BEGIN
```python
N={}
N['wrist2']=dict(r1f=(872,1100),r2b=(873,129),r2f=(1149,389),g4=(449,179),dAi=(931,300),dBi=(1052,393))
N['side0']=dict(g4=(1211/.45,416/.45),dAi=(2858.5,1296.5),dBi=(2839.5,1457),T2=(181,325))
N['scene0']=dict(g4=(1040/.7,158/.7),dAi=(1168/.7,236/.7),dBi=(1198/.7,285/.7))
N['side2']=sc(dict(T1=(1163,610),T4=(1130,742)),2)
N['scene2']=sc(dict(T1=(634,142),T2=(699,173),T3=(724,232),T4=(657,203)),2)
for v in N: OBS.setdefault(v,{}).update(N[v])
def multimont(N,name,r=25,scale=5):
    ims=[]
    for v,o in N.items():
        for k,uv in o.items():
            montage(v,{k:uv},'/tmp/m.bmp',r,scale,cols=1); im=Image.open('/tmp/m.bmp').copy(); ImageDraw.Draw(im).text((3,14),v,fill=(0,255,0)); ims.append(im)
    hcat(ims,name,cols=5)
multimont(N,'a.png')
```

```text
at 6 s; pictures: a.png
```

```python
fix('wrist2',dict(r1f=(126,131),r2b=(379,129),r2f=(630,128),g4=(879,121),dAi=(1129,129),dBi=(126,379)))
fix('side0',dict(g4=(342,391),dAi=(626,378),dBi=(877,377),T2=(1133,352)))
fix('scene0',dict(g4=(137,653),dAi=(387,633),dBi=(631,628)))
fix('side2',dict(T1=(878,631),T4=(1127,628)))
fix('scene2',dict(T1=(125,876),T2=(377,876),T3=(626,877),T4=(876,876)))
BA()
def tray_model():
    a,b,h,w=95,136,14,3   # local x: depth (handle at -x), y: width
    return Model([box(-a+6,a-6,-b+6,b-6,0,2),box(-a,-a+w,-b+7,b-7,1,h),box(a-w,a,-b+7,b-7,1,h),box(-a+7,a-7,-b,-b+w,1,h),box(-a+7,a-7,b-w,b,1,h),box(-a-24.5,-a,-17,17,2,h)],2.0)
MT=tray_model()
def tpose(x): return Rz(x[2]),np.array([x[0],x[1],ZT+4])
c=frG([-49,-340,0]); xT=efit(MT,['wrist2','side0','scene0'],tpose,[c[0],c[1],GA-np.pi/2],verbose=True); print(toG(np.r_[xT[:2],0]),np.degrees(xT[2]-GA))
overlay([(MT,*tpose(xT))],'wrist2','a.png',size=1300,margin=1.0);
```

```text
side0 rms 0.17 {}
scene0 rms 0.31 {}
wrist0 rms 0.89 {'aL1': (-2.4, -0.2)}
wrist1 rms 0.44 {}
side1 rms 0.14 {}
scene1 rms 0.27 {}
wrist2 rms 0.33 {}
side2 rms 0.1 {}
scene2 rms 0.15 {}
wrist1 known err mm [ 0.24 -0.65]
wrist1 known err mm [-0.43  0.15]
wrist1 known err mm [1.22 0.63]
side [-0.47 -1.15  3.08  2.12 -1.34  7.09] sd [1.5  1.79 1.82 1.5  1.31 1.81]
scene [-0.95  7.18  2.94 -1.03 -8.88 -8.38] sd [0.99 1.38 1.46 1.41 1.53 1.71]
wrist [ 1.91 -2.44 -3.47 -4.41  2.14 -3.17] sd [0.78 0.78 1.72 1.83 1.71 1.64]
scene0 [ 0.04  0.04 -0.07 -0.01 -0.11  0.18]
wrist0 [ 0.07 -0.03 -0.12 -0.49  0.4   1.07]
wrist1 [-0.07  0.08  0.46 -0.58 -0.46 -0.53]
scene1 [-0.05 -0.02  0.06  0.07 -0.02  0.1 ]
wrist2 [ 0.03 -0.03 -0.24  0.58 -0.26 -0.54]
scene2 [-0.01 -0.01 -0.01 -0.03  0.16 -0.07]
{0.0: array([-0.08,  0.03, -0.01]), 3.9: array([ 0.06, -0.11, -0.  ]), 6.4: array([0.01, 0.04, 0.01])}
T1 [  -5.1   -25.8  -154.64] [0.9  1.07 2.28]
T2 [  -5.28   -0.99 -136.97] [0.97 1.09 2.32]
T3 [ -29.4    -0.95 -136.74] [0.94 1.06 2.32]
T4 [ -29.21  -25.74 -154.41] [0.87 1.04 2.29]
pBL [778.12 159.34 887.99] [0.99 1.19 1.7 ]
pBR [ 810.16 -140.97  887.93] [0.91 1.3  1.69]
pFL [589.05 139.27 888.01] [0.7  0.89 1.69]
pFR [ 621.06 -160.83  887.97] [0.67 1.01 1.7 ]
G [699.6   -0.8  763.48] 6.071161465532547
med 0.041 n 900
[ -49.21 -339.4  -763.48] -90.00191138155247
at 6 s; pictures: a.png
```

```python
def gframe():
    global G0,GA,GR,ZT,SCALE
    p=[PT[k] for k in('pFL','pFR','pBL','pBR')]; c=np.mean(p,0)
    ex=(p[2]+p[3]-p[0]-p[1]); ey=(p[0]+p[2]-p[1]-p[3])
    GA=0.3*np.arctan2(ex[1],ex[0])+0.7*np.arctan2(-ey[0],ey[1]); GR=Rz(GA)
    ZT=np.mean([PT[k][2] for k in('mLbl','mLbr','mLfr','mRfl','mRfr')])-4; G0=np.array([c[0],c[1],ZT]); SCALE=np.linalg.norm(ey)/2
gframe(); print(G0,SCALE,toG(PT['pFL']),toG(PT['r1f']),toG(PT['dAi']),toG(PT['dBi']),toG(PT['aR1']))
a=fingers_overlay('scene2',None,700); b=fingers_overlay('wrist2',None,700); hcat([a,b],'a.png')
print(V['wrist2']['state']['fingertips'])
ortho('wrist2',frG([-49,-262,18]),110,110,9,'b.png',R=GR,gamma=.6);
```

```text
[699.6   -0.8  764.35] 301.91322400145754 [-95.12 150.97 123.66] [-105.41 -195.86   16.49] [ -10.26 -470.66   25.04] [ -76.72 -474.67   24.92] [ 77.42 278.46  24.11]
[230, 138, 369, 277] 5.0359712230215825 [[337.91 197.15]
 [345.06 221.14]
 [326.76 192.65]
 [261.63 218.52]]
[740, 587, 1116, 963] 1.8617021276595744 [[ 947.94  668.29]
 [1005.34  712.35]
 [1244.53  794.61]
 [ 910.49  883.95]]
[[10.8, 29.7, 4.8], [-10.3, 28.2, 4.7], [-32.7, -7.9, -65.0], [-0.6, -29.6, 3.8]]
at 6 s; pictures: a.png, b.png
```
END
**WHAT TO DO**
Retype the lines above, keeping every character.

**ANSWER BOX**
```python
N={}
N['wrist2']=dict(r1f=(872,1100),r2b=(873,129),r2f=(1149,389),g4=(449,179),dAi=(931,300),dBi=(1052,393))
N['side0']=dict(g4=(1211/.45,416/.45),dAi=(2858.5,1296.5),dBi=(2839.5,1457),T2=(181,325))
N['scene0']=dict(g4=(1040/.7,158/.7),dAi=(1168/.7,236/.7),dBi=(1198/.7,285/.7))
N['side2']=sc(dict(T1=(1163,610),T4=(1130,742)),2)
N['scene2']=sc(dict(T1=(634,142),T2=(699,173),T3=(724,232),T4=(657,203)),2)
for v in N: OBS.setdefault(v,{}).update(N[v])
def multimont(N,name,r=25,scale=5):
    ims=[]
    for v,o in N.items():
        for k,uv in o.items():
            montage(v,{k:uv},'/tmp/m.bmp',r,scale,cols=1); im=Image.open('/tmp/m.bmp').copy(); ImageDraw.Draw(im).text((3,14),v,fill=(0,255,0)); ims.append(im)
    hcat(ims,name,cols=5)
multimont(N,'a.png')
```

```text
at 6 s; pictures: a.png
```

```python
fix('wrist2',dict(r1f=(126,131),r2b=(379,129),r2f=(630,128),g4=(879,121),dAi=(1129,129),dBi=(126,379)))
fix('side0',dict(g4=(342,391),dAi=(626,378),dBi=(877,377),T2=(1133,352)))
fix('scene0',dict(g4=(137,653),dAi=(387,633),dBi=(631,628)))
fix('side2',dict(T1=(878,631),T4=(1127,628)))
fix('scene2',dict(T1=(125,876),T2=(377,876),T3=(626,877),T4=(876,876)))
BA()
def tray_model():
    a,b,h,w=95,136,14,3   # local x: depth (handle at -x), y: width
    return Model([box(-a+6,a-6,-b+6,b-6,0,2),box(-a,-a+w,-b+7,b-7,1,h),box(a-w,a,-b+7,b-7,1,h),box(-a+7,a-7,-b,-b+w,1,h),box(-a+7,a-7,b-w,b,1,h),box(-a-24.5,-a,-17,17,2,h)],2.0)
MT=tray_model()
def tpose(x): return Rz(x[2]),np.array([x[0],x[1],ZT+4])
c=frG([-49,-340,0]); xT=efit(MT,['wrist2','side0','scene0'],tpose,[c[0],c[1],GA-np.pi/2],verbose=True); print(toG(np.r_[xT[:2],0]),np.degrees(xT[2]-GA))
overlay([(MT,*tpose(xT))],'wrist2','a.png',size=1300,margin=1.0);
```

```text
side0 rms 0.17 {}
scene0 rms 0.31 {}
wrist0 rms 0.89 {'aL1': (-2.4, -0.2)}
wrist1 rms 0.44 {}
side1 rms 0.14 {}
scene1 rms 0.27 {}
wrist2 rms 0.33 {}
side2 rms 0.1 {}
scene2 rms 0.15 {}
wrist1 known err mm [ 0.24 -0.65]
wrist1 known err mm [-0.43  0.15]
wrist1 known err mm [1.22 0.63]
side [-0.47 -1.15  3.08  2.12 -1.34  7.09] sd [1.5  1.79 1.82 1.5  1.31 1.81]
scene [-0.95  7.18  2.94 -1.03 -8.88 -8.38] sd [0.99 1.38 1.46 1.41 1.53 1.71]
wrist [ 1.91 -2.44 -3.47 -4.41  2.14 -3.17] sd [0.78 0.78 1.72 1.83 1.71 1.64]
scene0 [ 0.04  0.04 -0.07 -0.01 -0.11  0.18]
wrist0 [ 0.07 -0.03 -0.12 -0.49  0.4   1.07]
wrist1 [-0.07  0.08  0.46 -0.58 -0.46 -0.53]
scene1 [-0.05 -0.02  0.06  0.07 -0.02  0.1 ]
wrist2 [ 0.03 -0.03 -0.24  0.58 -0.26 -0.54]
scene2 [-0.01 -0.01 -0.01 -0.03  0.16 -0.07]
{0.0: array([-0.08,  0.03, -0.01]), 3.9: array([ 0.06, -0.11, -0.  ]), 6.4: array([0.01, 0.04, 0.01])}
T1 [  -5.1   -25.8  -154.64] [0.9  1.07 2.28]
T2 [  -5.28   -0.99 -136.97] [0.97 1.09 2.32]
T3 [ -29.4    -0.95 -136.74] [0.94 1.06 2.32]
T4 [ -29.21  -25.74 -154.41] [0.87 1.04 2.29]
pBL [778.12 159.34 887.99] [0.99 1.19 1.7 ]
pBR [ 810.16 -140.97  887.93] [0.91 1.3  1.69]
pFL [589.05 139.27 888.01] [0.7  0.89 1.69]
pFR [ 621.06 -160.83  887.97] [0.67 1.01 1.7 ]
G [699.6   -0.8  763.48] 6.071161465532547
med 0.041 n 900
[ -49.21 -339.4  -763.48] -90.00191138155247
at 6 s; pictures: a.png
```

```python
def gframe():
    global G0,GA,GR,ZT,SCALE
    p=[PT[k] for k in('pFL','pFR','pBL','pBR')]; c=np.mean(p,0)
    ex=(p[2]+p[3]-p[0]-p[1]); ey=(p[0]+p[2]-p[1]-p[3])
    GA=0.3*np.arctan2(ex[1],ex[0])+0.7*np.arctan2(-ey[0],ey[1]); GR=Rz(GA)
    ZT=np.mean([PT[k][2] for k in('mLbl','mLbr','mLfr','mRfl','mRfr')])-4; G0=np.array([c[0],c[1],ZT]); SCALE=np.linalg.norm(ey)/2
gframe(); print(G0,SCALE,toG(PT['pFL']),toG(PT['r1f']),toG(PT['dAi']),toG(PT['dBi']),toG(PT['aR1']))
a=fingers_overlay('scene2',None,700); b=fingers_overlay('wrist2',None,700); hcat([a,b],'a.png')
print(V['wrist2']['state']['fingertips'])
ortho('wrist2',frG([-49,-262,18]),110,110,9,'b.png',R=GR,gamma=.6);
```

```text
[699.6   -0.8  764.35] 301.91322400145754 [-95.12 150.97 123.66] [-105.41 -195.86   16.49] [ -10.26 -470.66   25.04] [ -76.72 -474.67   24.92] [ 77.42 278.46  24.11]
[230, 138, 369, 277] 5.0359712230215825 [[337.91 197.15]
 [345.06 221.14]
 [326.76 192.65]
 [261.63 218.52]]
[740, 587, 1116, 963] 1.8617021276595744 [[ 947.94  668.29]
 [1005.34  712.35]
 [1244.53  794.61]
 [ 910.49  883.95]]
[[10.8, 29.7, 4.8], [-10.3, 28.2, 4.7], [-32.7, -7.9, -65.0], [-0.6, -29.6, 3.8]]
at 6 s; pictures: a.png, b.png
```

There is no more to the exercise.